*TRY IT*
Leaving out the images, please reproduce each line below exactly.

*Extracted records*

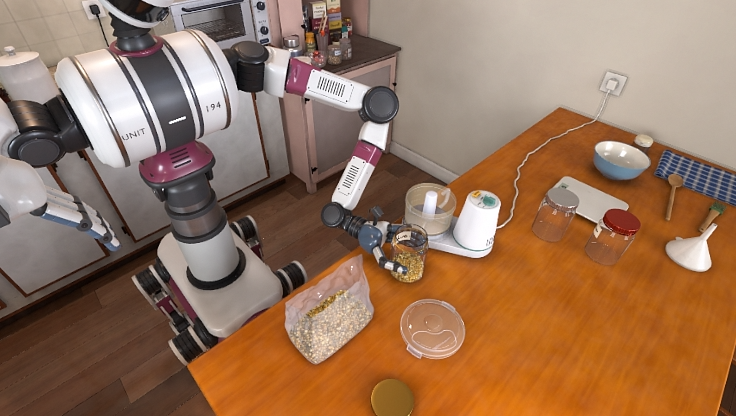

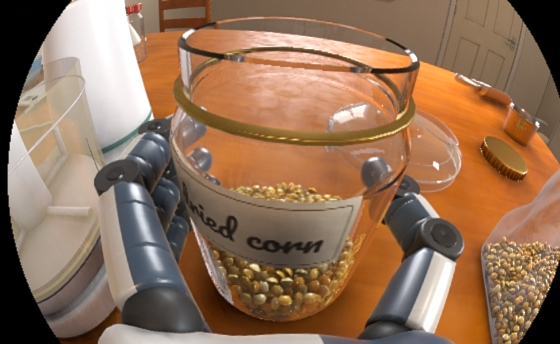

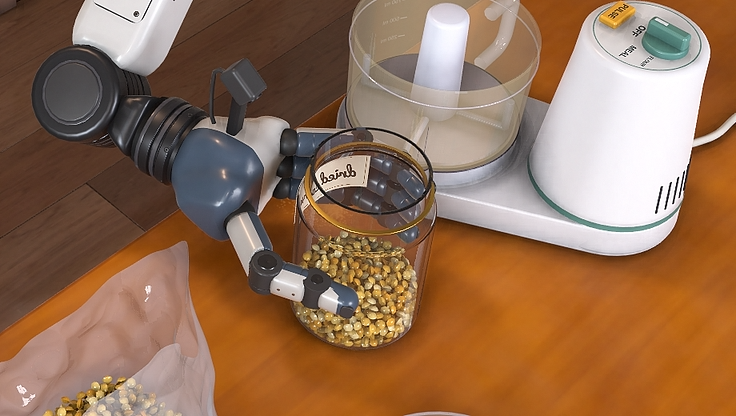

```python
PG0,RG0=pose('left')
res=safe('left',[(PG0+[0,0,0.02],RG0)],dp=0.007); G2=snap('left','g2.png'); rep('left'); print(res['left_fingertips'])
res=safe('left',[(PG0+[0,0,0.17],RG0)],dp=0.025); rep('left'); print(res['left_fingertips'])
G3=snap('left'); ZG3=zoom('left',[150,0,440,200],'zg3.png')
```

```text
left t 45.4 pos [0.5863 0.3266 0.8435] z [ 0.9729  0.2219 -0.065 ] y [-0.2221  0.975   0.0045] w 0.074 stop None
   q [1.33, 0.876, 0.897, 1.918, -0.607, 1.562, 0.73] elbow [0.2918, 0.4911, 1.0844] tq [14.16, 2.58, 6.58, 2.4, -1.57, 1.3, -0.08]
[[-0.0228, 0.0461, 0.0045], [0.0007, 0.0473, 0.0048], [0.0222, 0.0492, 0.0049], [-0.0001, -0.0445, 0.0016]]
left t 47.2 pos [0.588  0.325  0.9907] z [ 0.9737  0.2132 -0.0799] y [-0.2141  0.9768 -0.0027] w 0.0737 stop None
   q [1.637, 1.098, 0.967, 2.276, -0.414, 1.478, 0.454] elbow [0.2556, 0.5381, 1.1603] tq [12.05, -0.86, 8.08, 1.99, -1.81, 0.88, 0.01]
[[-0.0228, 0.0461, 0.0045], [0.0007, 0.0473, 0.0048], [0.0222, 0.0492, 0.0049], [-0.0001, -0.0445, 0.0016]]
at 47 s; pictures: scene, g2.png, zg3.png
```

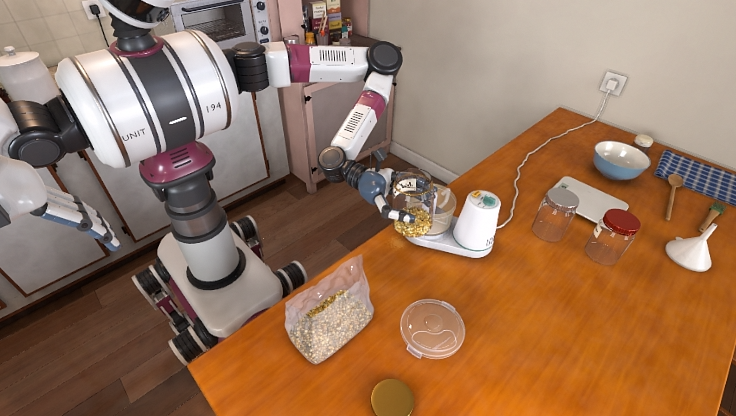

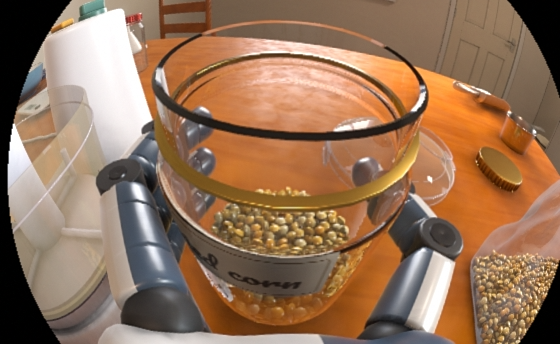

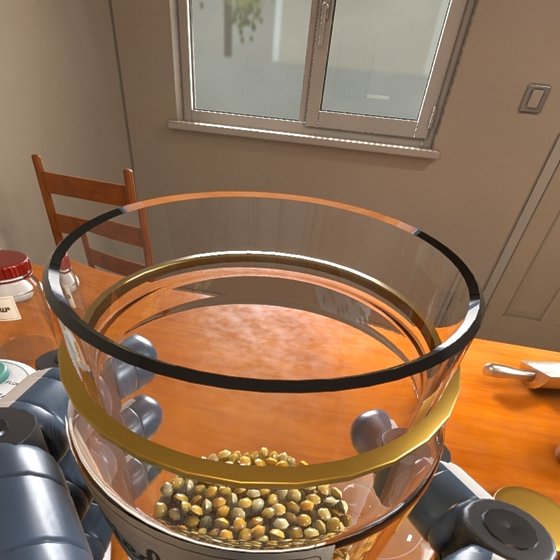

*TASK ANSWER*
```python
PG0,RG0=pose('left')
res=safe('left',[(PG0+[0,0,0.02],RG0)],dp=0.007); G2=snap('left','g2.png'); rep('left'); print(res['left_fingertips'])
res=safe('left',[(PG0+[0,0,0.17],RG0)],dp=0.025); rep('left'); print(res['left_fingertips'])
G3=snap('left'); ZG3=zoom('left',[150,0,440,200],'zg3.png')
```

```text
left t 45.4 pos [0.5863 0.3266 0.8435] z [ 0.9729  0.2219 -0.065 ] y [-0.2221  0.975   0.0045] w 0.074 stop None
   q [1.33, 0.876, 0.897, 1.918, -0.607, 1.562, 0.73] elbow [0.2918, 0.4911, 1.0844] tq [14.16, 2.58, 6.58, 2.4, -1.57, 1.3, -0.08]
[[-0.0228, 0.0461, 0.0045], [0.0007, 0.0473, 0.0048], [0.0222, 0.0492, 0.0049], [-0.0001, -0.0445, 0.0016]]
left t 47.2 pos [0.588  0.325  0.9907] z [ 0.9737  0.2132 -0.0799] y [-0.2141  0.9768 -0.0027] w 0.0737 stop None
   q [1.637, 1.098, 0.967, 2.276, -0.414, 1.478, 0.454] elbow [0.2556, 0.5381, 1.1603] tq [12.05, -0.86, 8.08, 1.99, -1.81, 0.88, 0.01]
[[-0.0228, 0.0461, 0.0045], [0.0007, 0.0473, 0.0048], [0.0222, 0.0492, 0.0049], [-0.0001, -0.0445, 0.0016]]
at 47 s; pictures: scene, g2.png, zg3.png
```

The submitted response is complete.